Главнокомандующий не мог отождествлять этих двух понятий. В письме своем 16 января 1922 г. генералу Краснову генерал Врангель говорит: «С величайшим вниманием остановился я на той части Вашего письма, где Вы пишете, что настало, по Вашему мнению, время с полной откровенностью поднять знамя „За Веру, Царя и Отечество“. Вы не можете сомневаться в том, что по убеждениям своим я являюсь монархистом и что столь же монархично и большинство Русской армии. Но в Императорской России понятие „монархизм“ отождествлялось с понятием „родины“. Революция разорвала эти два исторических неразрывных понятия, и в настоящее время понятие о „монархизме“ связано не с понятием о „родине“, а с принадлежностью к определенной политической партии. Нужна длительная работа, чтобы в народном сознании оба эти понятия вновь слились воедино. Пока этот неизбежный процесс не совершится, причем вне всякого, со стороны, насильственного воздействия, пока оба эти понятия не станут вновь однородными, пока понятие „монархизма“ не выйдет из узких рамок политической партии, армия будет жить только идеей Родины, считая, что ее восстановление является реальной первоочередной задачей».
В самый разгар политической борьбы, 21 августа 1922 г., генерал Врангель подчеркнул свой взгляд совершенно определенным публичным выступлением при посещении русской колонии в Турском Бечее. Председатель колонии, граф П. М. Граббе, горячо приветствуя Главнокомандующего, выразил уверенность, что наступит счастливое будущее, когда армия войдет в Первопрестольную Москву, и Русский Царь водворит на родине мир и порядок. «Мы хотели бы, – закончил граф Граббе, – услышать из уст Вождя Русской армии, что так же, как и мы, мыслят и доблестные русские воины».

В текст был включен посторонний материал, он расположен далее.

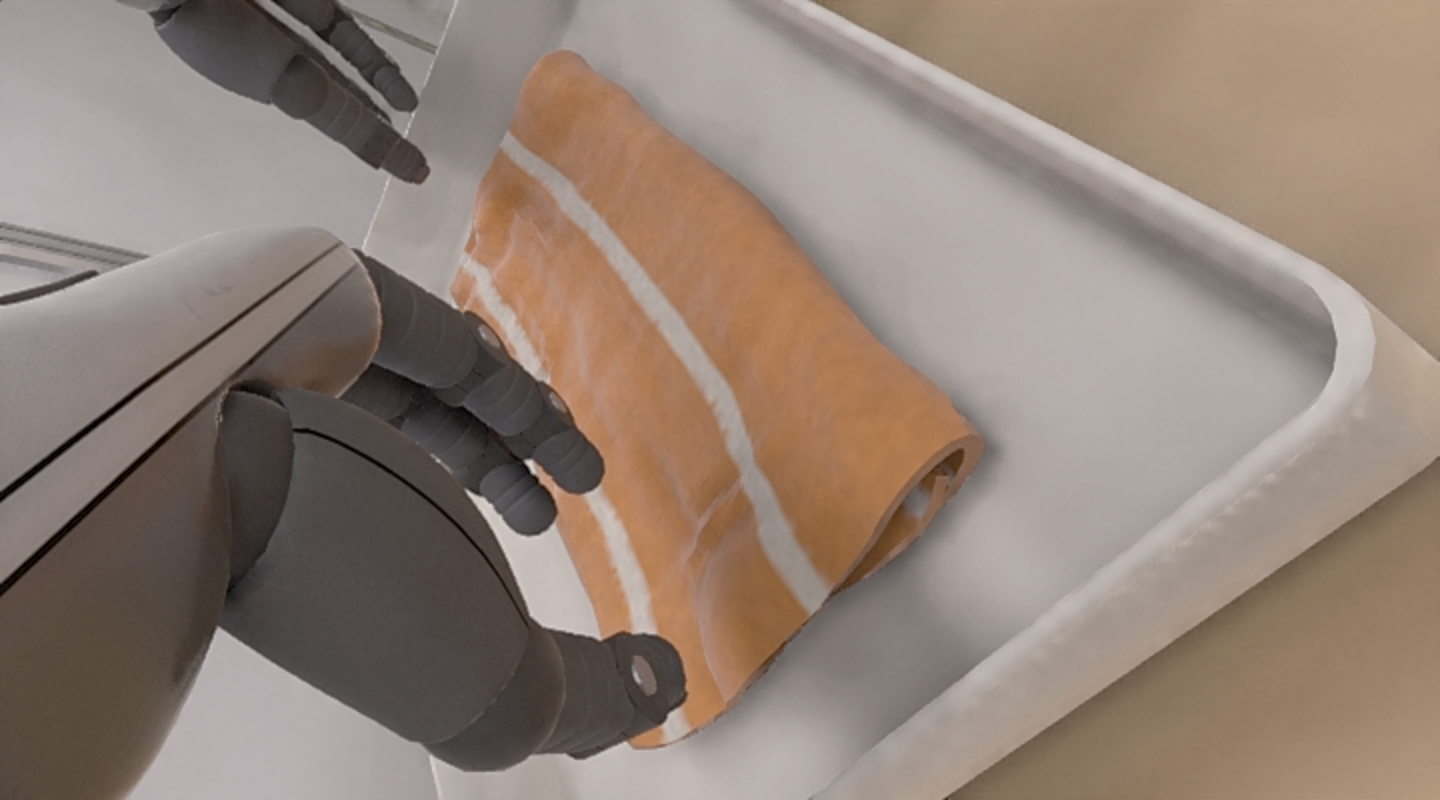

В ответной речи генерал Врангель сказал: «Я не ошибусь, если скажу, что громадное большинство моих соратников мыслит будущую Россию под Московским Царем. Так мыслю и я. Однако, с той минуты, как волею судеб я оказался во главе Русской армии, и принял то знамя, которое в минуту развала России впервые поднял генерал Корнилов и на котором начертано одно слово: „Отечество“, я призываю русских людей всех оттенков политической мысли идти со мной. Армия ныне на чужбине. Она – последнее ядро национальной России. Вокруг этого ядра собираются все те честные русские люди, которые Россию ставят выше партий и лиц. Со дня, когда армия станет орудием одной определенной партии, она перестанет быть национальным ядром. Каждый из нас, русских воинов, сознательно относящийся к происходящему вокруг него, конечно, имеет определенные политические убеждения, но в целом армия вне политики. То знамя, которое из рук генералов Алексеева, Корнилова и Деникина перешло ко мне, я сохраню на чужбине. Я скорее сожгу это знамя, чем изменю начертанное на нем священное слово: „Отечество“. И тем из вас, которым армия дорога, кто учитывает ее национальное значение, я говорю: „Щадите армию, не смущайте ее, не зовите на гибельный путь“».

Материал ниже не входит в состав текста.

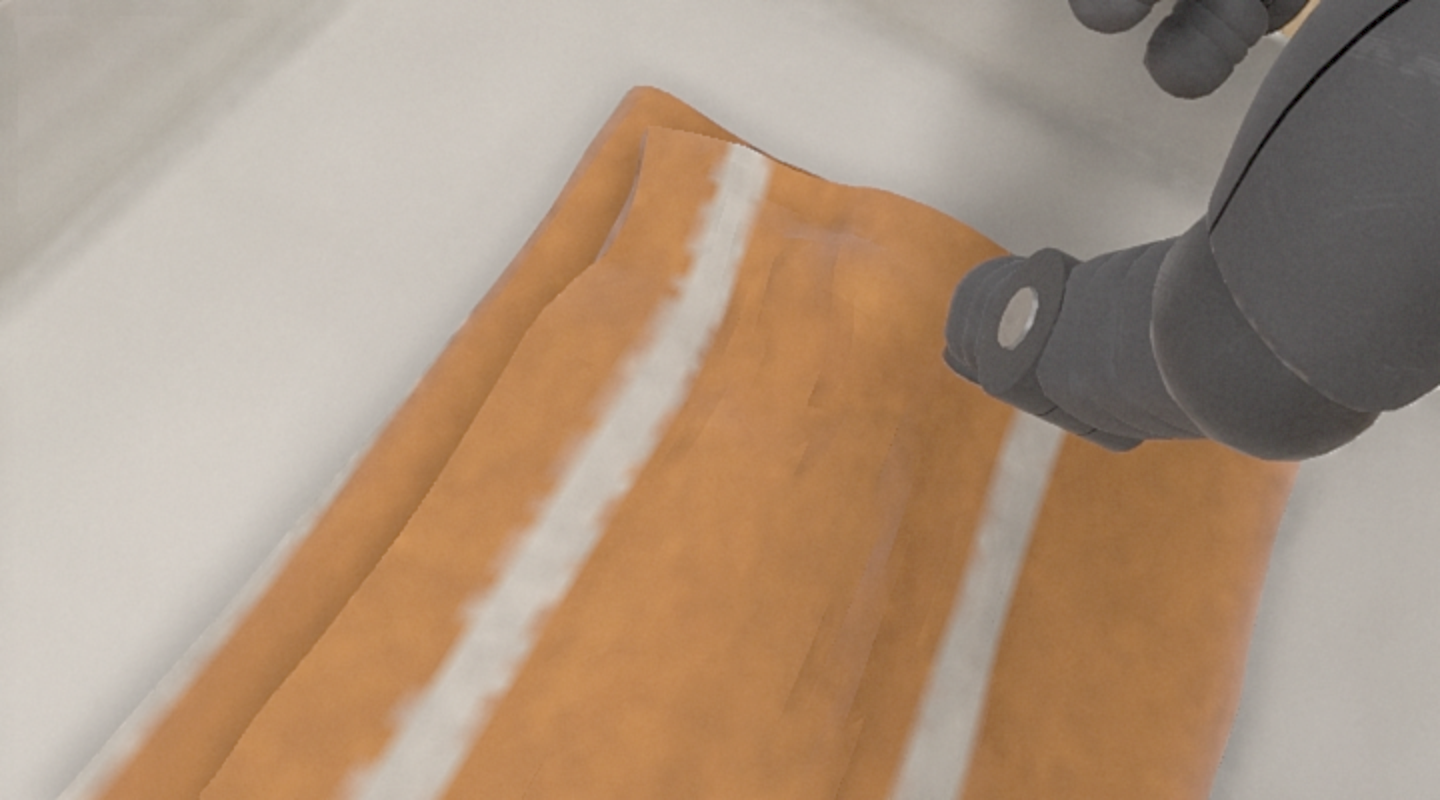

Мы видим отсюда, что взгляд Главнокомандующего, вполне разделяемый Русским Советом, находился в резком противоречии с общественным настроением русских беженцев той страны, которая должна была дать приют этому Русскому Совету и от которых должны были производиться дополнительные выборы в Совет. В Русский Совет вливалась новая и чуждая ему партийная струя, что должно было в корне не только изменить «партийное соотношение сил» в Русском Совете, но и самый его дух.
«Партийного соотношения сил» в константинопольском Русском Совете, прежде всего, не существовало. Условия жизни в Константинополе исключали возможность партийного оттенка. В противоположность мнению П. П. Юренева, что Русский Совет должен быть «не деловым, но политическим органом», он превратился в Константинополе исключительно в деловое учреждение. «Дел», как мы знаем, было достаточно, чтобы забыть о партийных лозунгах, ибо все «дела» покрывались одним: спасением армии и предоставлением ей возможности жить.

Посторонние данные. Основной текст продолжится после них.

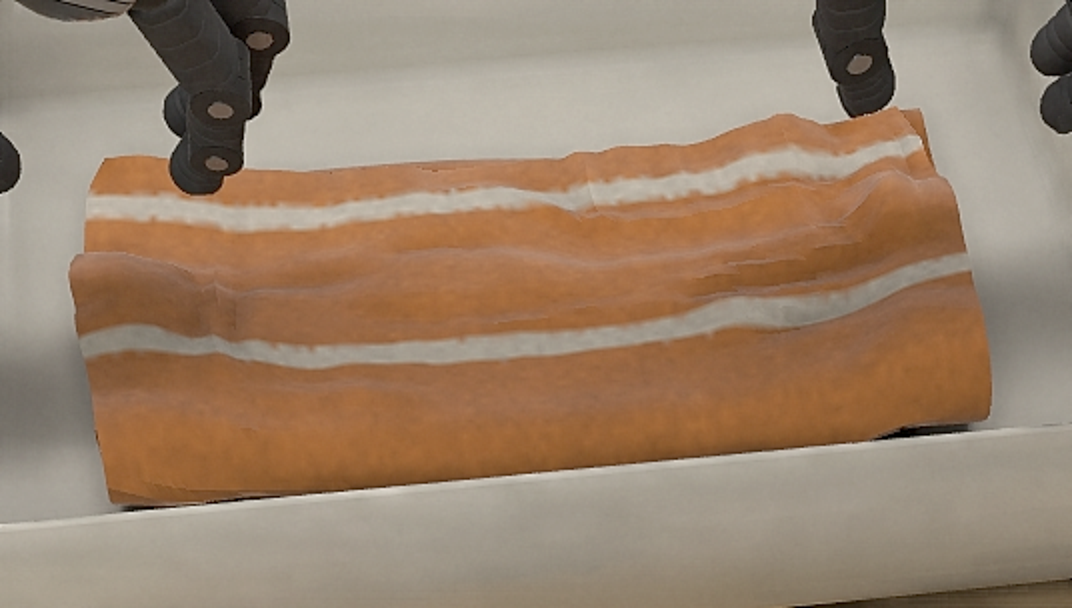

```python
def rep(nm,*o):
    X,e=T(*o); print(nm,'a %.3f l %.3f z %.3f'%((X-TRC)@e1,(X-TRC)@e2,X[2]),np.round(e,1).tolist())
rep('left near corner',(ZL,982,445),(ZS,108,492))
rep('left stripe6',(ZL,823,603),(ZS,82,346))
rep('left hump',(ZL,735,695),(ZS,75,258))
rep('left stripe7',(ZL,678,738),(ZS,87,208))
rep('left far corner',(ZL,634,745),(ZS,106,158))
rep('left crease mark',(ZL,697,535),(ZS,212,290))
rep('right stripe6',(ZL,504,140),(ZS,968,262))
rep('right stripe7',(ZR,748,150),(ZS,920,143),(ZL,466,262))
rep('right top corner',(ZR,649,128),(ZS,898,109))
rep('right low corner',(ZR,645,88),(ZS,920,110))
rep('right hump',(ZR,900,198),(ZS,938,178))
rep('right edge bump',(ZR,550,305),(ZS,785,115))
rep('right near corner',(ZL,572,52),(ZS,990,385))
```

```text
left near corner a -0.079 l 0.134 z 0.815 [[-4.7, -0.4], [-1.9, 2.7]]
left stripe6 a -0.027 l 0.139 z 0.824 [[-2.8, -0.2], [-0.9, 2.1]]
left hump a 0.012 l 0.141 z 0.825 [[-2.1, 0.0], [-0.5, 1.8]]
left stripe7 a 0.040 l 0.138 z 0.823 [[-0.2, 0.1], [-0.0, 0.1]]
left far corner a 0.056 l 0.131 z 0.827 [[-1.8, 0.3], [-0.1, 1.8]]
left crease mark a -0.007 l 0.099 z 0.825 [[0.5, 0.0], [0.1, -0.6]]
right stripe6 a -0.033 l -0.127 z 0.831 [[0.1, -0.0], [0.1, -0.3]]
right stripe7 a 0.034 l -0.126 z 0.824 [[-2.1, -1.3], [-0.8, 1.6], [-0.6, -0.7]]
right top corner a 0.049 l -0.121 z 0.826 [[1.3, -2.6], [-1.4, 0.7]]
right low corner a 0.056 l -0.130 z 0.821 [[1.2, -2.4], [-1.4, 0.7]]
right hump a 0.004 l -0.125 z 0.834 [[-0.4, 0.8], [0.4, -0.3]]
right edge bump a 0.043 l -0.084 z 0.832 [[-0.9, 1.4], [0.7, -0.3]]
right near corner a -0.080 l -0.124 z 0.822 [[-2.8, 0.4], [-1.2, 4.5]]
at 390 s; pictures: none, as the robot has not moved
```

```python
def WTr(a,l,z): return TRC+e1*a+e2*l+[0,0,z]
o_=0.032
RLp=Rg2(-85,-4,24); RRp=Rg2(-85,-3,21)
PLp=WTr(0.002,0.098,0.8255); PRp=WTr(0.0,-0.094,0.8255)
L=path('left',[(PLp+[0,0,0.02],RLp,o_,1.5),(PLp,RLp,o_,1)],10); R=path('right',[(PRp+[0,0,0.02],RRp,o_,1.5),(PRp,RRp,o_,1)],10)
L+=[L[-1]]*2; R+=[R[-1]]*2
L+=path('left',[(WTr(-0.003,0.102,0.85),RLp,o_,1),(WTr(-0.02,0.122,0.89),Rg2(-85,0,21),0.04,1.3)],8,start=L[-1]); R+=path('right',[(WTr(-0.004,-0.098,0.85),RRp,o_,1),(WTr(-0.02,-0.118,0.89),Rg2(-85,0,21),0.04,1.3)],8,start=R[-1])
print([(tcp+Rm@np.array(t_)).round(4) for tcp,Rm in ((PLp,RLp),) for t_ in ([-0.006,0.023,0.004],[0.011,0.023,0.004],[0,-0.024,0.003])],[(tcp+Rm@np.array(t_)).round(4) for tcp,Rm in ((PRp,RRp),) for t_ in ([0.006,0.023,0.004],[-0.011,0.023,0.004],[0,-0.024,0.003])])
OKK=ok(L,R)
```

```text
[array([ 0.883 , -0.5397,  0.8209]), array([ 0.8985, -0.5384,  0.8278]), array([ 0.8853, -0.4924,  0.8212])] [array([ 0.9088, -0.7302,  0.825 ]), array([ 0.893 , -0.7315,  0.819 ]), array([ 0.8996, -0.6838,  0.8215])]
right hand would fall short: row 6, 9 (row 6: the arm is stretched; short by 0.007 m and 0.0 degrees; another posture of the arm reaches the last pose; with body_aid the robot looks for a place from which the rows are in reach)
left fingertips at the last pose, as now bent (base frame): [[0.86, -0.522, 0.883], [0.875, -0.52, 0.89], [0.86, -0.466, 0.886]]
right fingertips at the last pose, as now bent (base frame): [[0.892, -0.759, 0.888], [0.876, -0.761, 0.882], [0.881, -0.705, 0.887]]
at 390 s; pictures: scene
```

Благодаря отрицательному отношению к Русскому Совету со стороны левых и даже либеральных кругов, ему не удалось получить общерусского значения: его характер остался чисто местным. Но по условиям того времени это местное значение приобретало особую ценность, ибо ближайшая задача его сводилась к местным действиям, имеющим для армии гораздо большее значение, чем общие лозунги.
С переездом в Сербию – самое главное назначение Русского Совета было уже осуществлено: армия расселилась по Балканским странам, была материально обеспечена, приспособлялась к новым условиям жизни. Армия была спасена. Оставались «текущие дела», и терялся пафос непосредственной и упорной борьбы.